The Testosterone Therapy in Men with Androgen Deficiency Syndromes guideline published in 2010 has recently been updated. Participants in this project include an Endocrine Society-appointed task force of 10 medical content experts and a clinical practice guideline methodologist. This evidence-based guideline was developed using the Grading of Recommendations, Assessment, Development, and Evaluation approach to describe the strength of recommendations and the quality of evidence. The task force commissioned 2 systematic reviews and used the best available evidence from other published systematic reviews and individual studies. Key highlights include:
- It is recommended that a diagnosis of hypogonadism be made only in men with symptoms and signs consistent with testosterone (T) deficiency and unequivocally and consistently low serum T concentrations.

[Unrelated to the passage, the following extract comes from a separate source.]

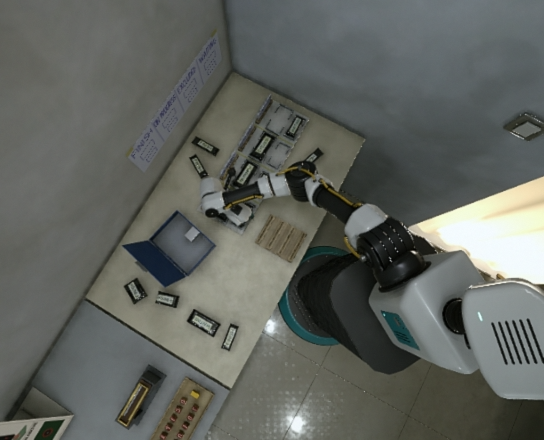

- It is recommended that fasting morning total T concentrations be measured using an accurate and reliable assay as the initial diagnostic test.
- It is recommended that the diagnosis be confirmed by repeating the measurement of fasting morning total T concentrations.
- In men whose total T is near the lower limit of normal or who have a condition that alters sex hormone-binding globulin, it is recommended that a free T concentration be obtained using either equilibrium dialysis or estimating it using an accurate formula.
- In men determined to have androgen deficiency, an additional diagnostic evaluation is recommended to ascertain the cause of androgen deficiency.
Bhasin S, Brito JP, Cunningham GR, et al. Testosterone therapy in men with hypogonadism: An Endocrine Society clinical practice guideline. [Published online ahead of print March 17, 2018]. J Clin Endocrinol Metab. doi:10.1210/jc.2018-00229.